她抬起头,任由泪水流淌,目光却坦然而清澈地望向台下:“可能就是那个时候……心里某些东西,碎掉了。我走不出来。那些画面,那种‘为什么只有我活下来’的自责,像黑色的潮水,每天每天吞没我。我睡不着,吃不下,觉得呼吸都是错的……我得了抑郁症。”
她如此平静地,在数万人面前,亲口承认了这件事。没有遮掩,没有美化。
“网络上那些诊断记录是真的。我接受了治疗,吃了药,做了很长很长时间的心理咨询。”她擦去脸颊的泪,声音带着一种洗净铅华后的力量,“我想告诉大家,抑郁症,它只是一种疾病,像感冒发烧一样。它不丢人,也不可怕。真正可怕的,是对它的无知、恐惧,和那些落在患者身上的异样眼光和指责。”
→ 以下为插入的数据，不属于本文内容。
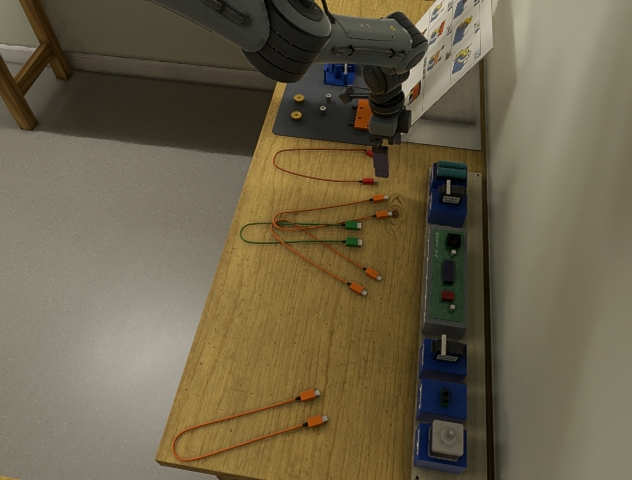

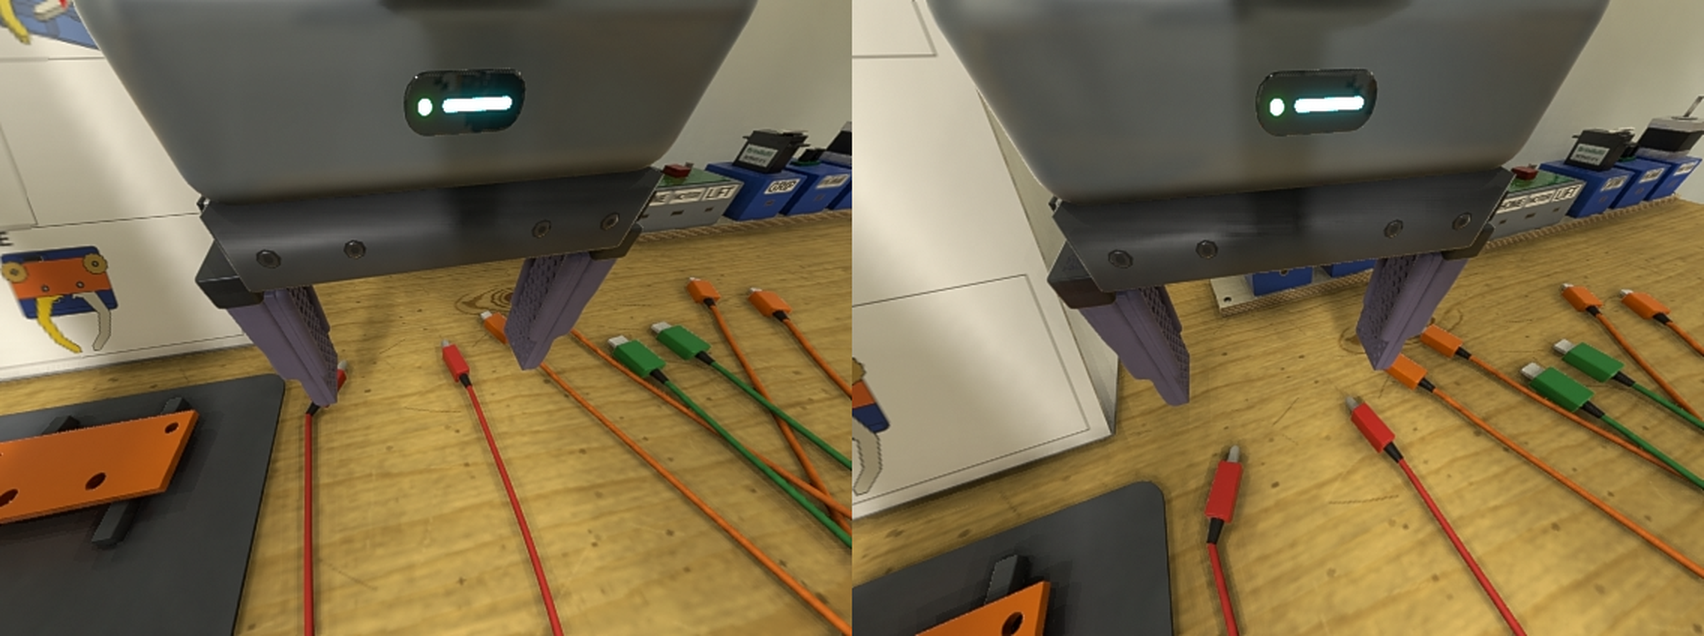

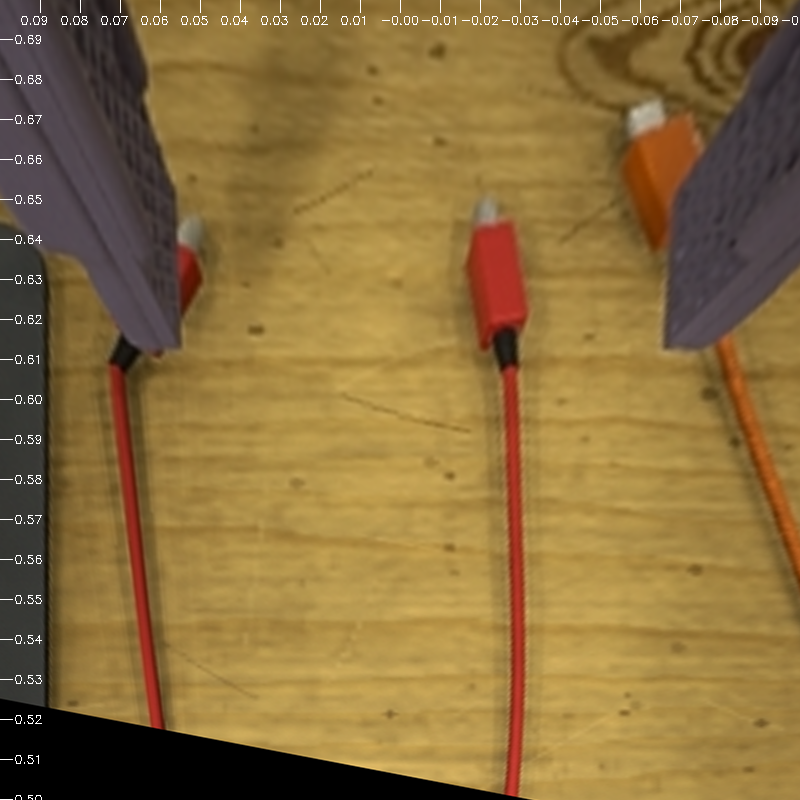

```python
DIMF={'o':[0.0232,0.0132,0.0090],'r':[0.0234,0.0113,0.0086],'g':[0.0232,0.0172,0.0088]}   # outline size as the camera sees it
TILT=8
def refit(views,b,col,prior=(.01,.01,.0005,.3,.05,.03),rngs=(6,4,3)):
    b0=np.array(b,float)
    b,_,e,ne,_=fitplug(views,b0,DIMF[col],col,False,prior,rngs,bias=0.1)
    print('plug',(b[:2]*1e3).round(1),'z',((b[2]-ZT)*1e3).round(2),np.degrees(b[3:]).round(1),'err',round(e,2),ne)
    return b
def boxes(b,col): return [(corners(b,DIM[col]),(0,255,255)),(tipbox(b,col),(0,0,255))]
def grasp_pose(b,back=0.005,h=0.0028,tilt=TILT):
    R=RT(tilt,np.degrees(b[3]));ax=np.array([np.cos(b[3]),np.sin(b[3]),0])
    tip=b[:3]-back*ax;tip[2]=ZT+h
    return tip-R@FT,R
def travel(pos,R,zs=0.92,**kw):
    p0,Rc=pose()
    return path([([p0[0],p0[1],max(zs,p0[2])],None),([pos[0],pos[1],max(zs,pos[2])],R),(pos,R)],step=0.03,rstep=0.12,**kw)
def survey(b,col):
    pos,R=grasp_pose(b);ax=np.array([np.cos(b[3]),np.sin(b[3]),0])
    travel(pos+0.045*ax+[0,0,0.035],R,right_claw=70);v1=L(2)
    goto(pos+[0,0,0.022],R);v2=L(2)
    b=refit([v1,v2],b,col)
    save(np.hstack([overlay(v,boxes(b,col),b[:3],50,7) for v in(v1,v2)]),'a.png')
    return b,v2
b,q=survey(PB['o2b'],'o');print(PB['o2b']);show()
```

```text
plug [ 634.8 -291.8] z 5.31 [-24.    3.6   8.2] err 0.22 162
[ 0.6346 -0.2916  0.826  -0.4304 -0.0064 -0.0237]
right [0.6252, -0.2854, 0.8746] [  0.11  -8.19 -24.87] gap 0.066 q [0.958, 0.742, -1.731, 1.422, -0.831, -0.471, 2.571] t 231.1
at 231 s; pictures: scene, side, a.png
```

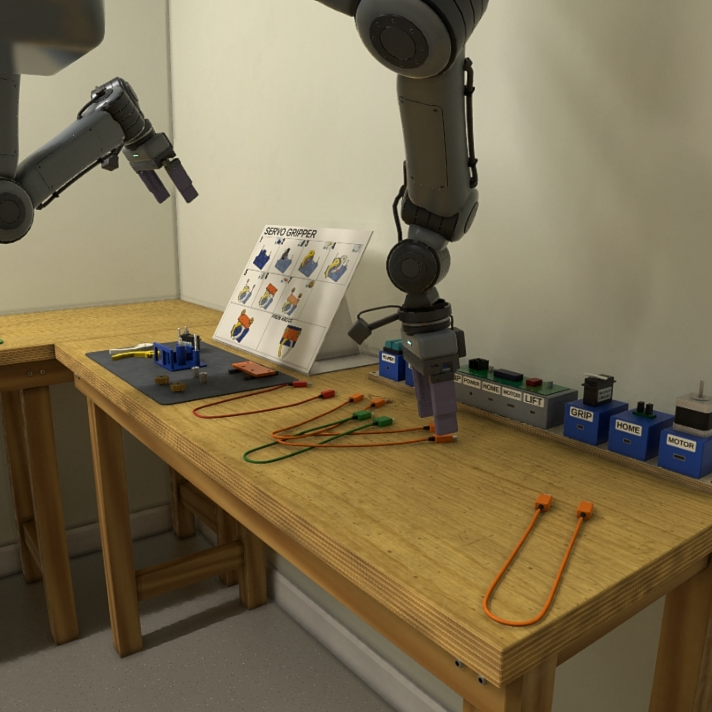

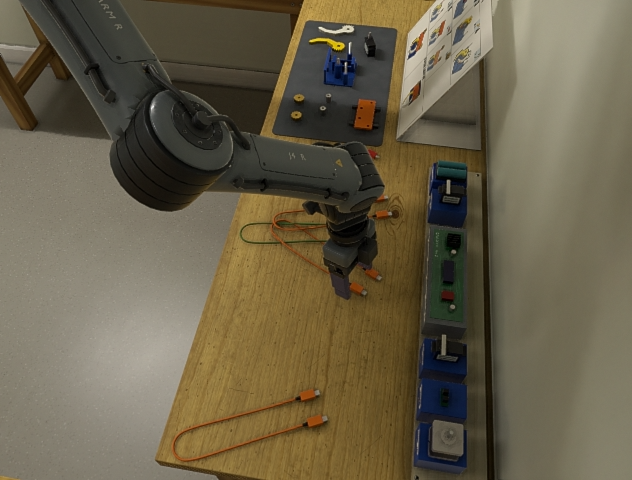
她向前一步,眼神恳切而真诚:“如果你的身边有朋友,最近总是情绪低落,对什么都提不起兴趣,觉得自己很差劲……请抱抱他,告诉他,‘你己经做得很好了,这不是你的错’。你的理解和陪伴,可能比任何药都管用。”
短暂的寂静后,雷鸣般的掌声轰然响起!那掌声里充满了敬意、感动与支持。几天前还因舆论风波而对这场演唱会持观望态度的人们,此刻被台上这个勇敢剖开自己最痛伤口、只为传递一份理解与温暖的女子,深深折服。
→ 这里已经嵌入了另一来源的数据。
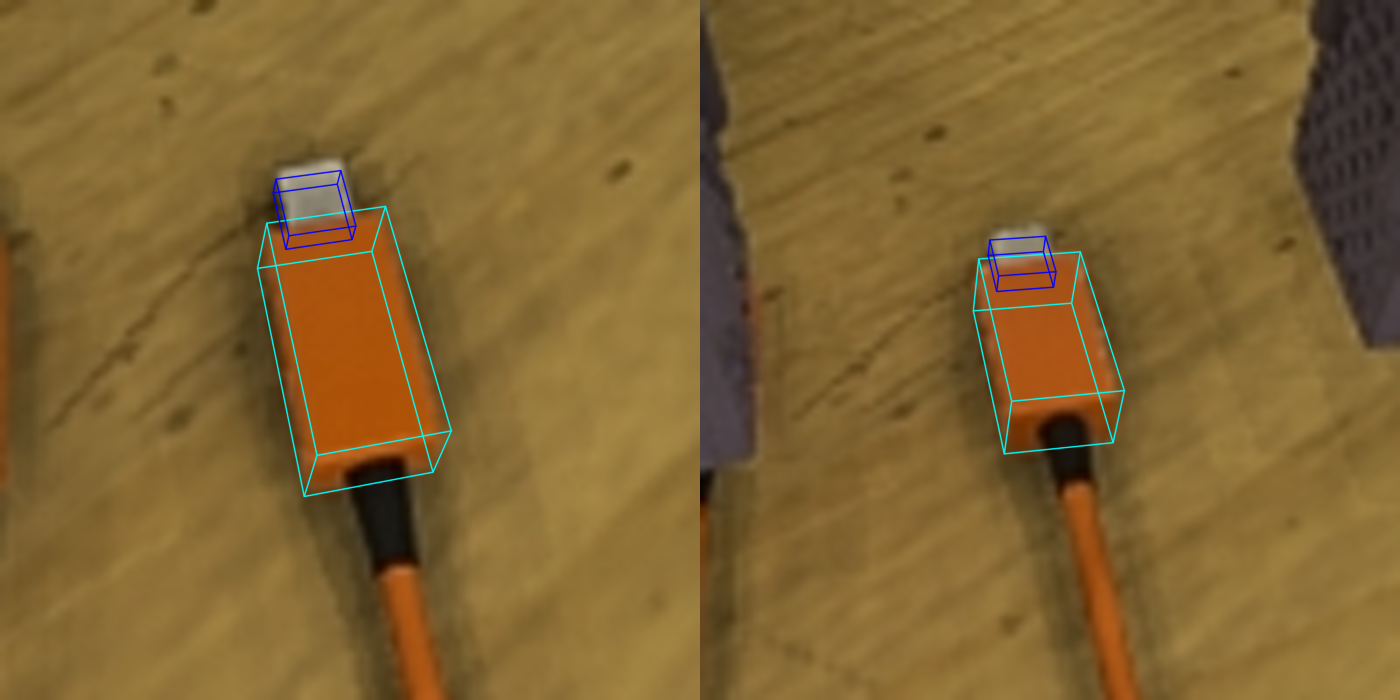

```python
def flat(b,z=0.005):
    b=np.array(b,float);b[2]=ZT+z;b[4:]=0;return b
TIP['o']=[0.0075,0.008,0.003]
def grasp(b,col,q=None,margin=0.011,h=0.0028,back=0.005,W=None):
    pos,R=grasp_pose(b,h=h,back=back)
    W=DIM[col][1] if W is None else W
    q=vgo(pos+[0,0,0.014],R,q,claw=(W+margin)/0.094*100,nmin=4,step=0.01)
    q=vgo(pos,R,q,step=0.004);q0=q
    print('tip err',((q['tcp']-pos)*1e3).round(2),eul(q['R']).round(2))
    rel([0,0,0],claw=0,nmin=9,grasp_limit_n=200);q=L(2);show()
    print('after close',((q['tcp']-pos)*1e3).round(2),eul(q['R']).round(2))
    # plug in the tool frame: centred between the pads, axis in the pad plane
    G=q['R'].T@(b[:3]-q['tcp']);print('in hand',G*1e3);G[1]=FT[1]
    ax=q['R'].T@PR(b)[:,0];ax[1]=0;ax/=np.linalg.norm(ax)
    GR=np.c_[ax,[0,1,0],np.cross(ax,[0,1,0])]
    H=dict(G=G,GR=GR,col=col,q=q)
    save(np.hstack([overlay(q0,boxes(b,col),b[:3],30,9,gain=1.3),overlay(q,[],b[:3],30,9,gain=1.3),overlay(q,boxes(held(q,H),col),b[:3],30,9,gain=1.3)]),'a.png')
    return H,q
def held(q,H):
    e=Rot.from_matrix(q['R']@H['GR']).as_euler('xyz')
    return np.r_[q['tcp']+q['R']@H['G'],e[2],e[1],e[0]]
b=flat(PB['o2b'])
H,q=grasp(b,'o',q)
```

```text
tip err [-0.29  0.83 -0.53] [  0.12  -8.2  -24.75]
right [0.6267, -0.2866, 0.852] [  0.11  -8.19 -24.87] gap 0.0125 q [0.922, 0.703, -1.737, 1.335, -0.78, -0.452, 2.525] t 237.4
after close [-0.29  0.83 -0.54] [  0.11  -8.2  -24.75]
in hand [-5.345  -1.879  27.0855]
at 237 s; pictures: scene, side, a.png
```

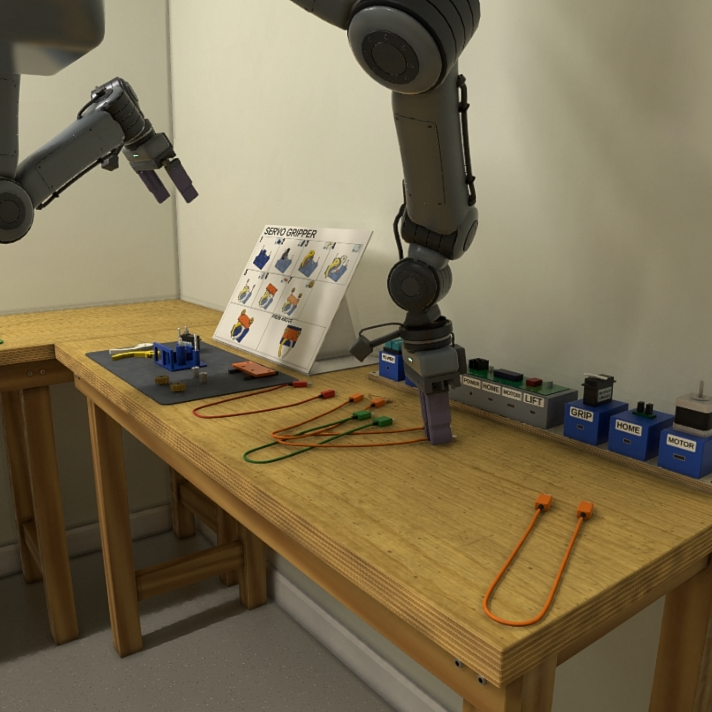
聚光灯开始随机扫过观众席,一张张或泪流满面、或激动振奋的脸庞出现在大屏幕上。最后,光束停留在一对年轻情侣身上。女孩发现自己被拍到,惊喜地拉住旁边男孩的手,对着镜头灿烂地比了一个大大的爱心。
看着那个充满生命力的爱心手势,许星辞微微怔住。一个模糊的身影闪过脑海——文涛。不久前,他发来一首自己写的歌,留言只有一句:「我想在这个世界上,留下她存在过的痕迹。」
许星辞心念一动,有了决定。
“接下来这首歌,不是我的,也不是蔚来的。”她轻声说,声音透过话筒传遍全场,“是我一个朋友写的。他和他喜欢的女孩,都是文县一高的学生。女孩在那场地震里……离开了。他想用这首歌,告诉所有人,那个女孩曾经多么美好地存在过。今天,我想替他,也替所有没能来得及长大、没能实现梦想的他们……把这首歌,唱给大家听。”
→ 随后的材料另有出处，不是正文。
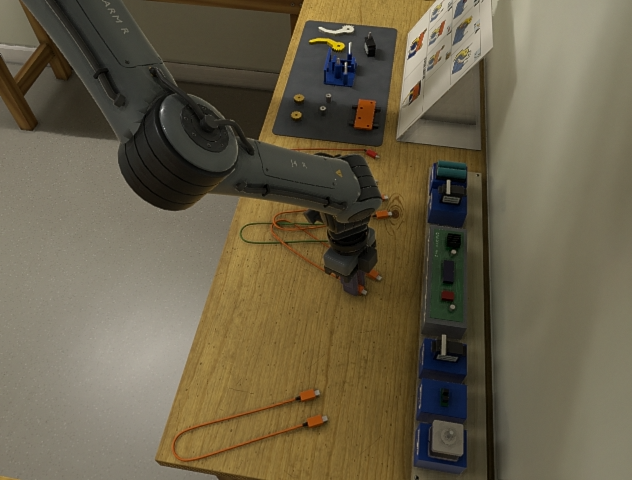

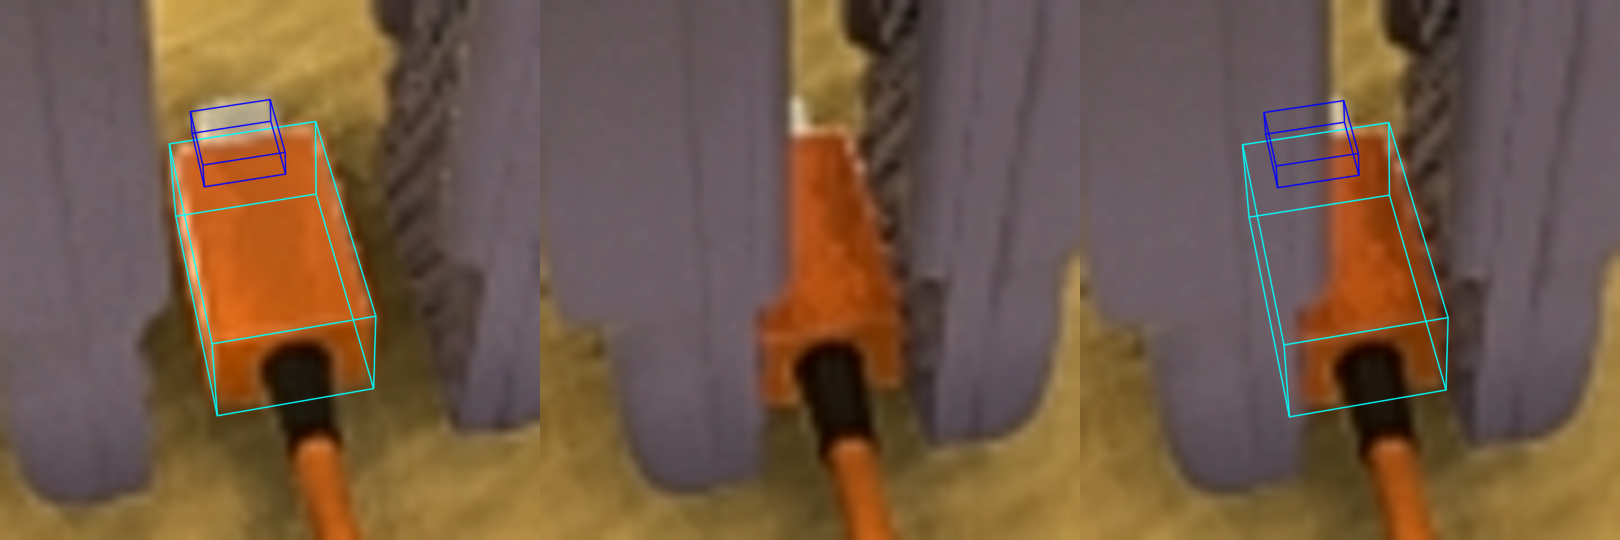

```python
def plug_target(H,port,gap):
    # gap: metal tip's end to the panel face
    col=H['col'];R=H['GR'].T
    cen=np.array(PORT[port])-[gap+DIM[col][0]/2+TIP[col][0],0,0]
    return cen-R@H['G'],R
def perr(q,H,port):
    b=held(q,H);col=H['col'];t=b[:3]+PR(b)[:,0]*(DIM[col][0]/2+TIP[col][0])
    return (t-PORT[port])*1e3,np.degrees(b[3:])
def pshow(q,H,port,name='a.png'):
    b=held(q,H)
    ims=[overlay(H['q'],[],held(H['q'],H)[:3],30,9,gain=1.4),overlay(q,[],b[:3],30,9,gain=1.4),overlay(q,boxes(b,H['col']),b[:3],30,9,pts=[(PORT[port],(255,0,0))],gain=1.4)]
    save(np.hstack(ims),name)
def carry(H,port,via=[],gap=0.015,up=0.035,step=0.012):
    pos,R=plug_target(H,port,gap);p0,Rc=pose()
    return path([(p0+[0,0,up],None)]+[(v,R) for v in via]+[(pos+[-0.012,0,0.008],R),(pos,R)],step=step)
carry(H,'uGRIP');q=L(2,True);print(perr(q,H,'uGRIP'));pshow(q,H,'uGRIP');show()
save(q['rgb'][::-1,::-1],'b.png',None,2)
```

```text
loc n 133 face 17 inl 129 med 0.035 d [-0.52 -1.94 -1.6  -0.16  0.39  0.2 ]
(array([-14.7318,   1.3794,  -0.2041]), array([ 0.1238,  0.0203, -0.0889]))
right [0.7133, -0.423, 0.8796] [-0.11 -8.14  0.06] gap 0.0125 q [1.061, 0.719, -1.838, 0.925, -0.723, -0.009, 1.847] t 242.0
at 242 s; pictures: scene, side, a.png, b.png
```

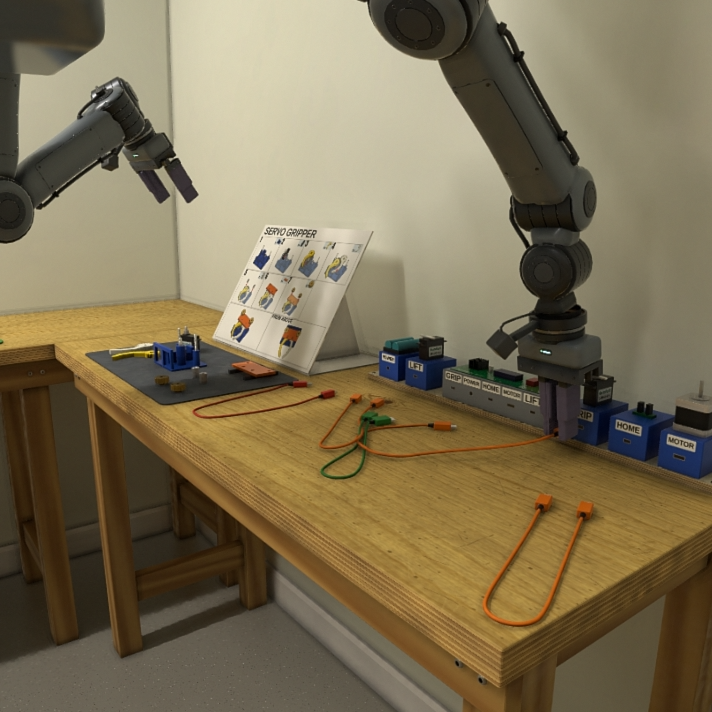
蔚来松开了她的手,深深看了她一眼,那眼神里有惊讶,更有深深的动容。她对着许星辞轻轻点了点头,然后转身,步伐平稳却坚定地走下了舞台。她知道,接下来的时刻,完全属于许星辞,属于她和那些逝去的灵魂,以及那位托付了深重思念的朋友。
蔚来走到侧幕边,小鱼立刻迎上来,将她的随身包递过去。“蔚来姐,你……”
“跟星辞说一声,我先回去了。”蔚来接过包,语气平静。
小鱼点头,目光却不由地瞟向正朝这边走来的程沥川。
蔚来也察觉到了,她转身,对己走到近前的程沥川客气而疏离地点了下头:“程总,我先走了。”
“我送你。”程沥川开口,声音不高,却带着不容置疑的语气。他的目光落在蔚来脸上,似乎想从她平静的神色中找出些什么。
蔚来避开他的视线,看向地面:“不麻烦程总了,我打车很方便。”
“不麻烦。”程沥川向前半步,距离近得能让她清晰感受到他带来的压迫感,“你是想想的朋友,这么晚了,我应该确保你安全离开。”
蔚来抬眼,飞快地看了他一眼,那眼神复杂难辨。她沉默了两秒,目光掠过台上正在深情演唱另一首陌生歌曲的许星辞,最终,仿佛妥协般,轻轻吐出一个字:“……好。”
程沥川侧身,做了个“请”的手势。蔚来没再看他,拎着包,率先向后台专用通道走去。程沥川紧随其后,高大的身影很快融入阴影中。
小鱼站在原地,看着两人前一后离开的背影,心里冒出巨大的问号。程总……什么时候这么热心,还亲自送艺人离场了?而且还是对一首传言与他关系不睦的蔚来?难道真的只是因为星辞姐的关系?
她甩甩头,将这些八卦心思压下去,注意力重新回到台上。许星辞正在演唱那首文涛写的歌,声音里充满了故事感与温柔的怀念。但细听之下,能察觉她的嗓音己有些沙哑疲惫。今晚,她唱了太多,也说了太多。
小鱼心疼地握紧了手里一首温着的特制润喉茶。明天,星辞姐的嗓子恐怕要遭罪了。但或许,对她而言,能将那些积压心底九年的话说出来,能将朋友的思念唱出来,即便喉咙嘶哑,心中那块沉重的巨石,也能因此松动几分吧。
台上,歌声悠扬;台下,星光不灭。一场演唱会,不仅是音乐的盛宴,更成了一次跨越生死、首面创伤、传递勇气与理解的集体疗愈。而故事的枝蔓,还在无人察觉的角落,悄然延伸。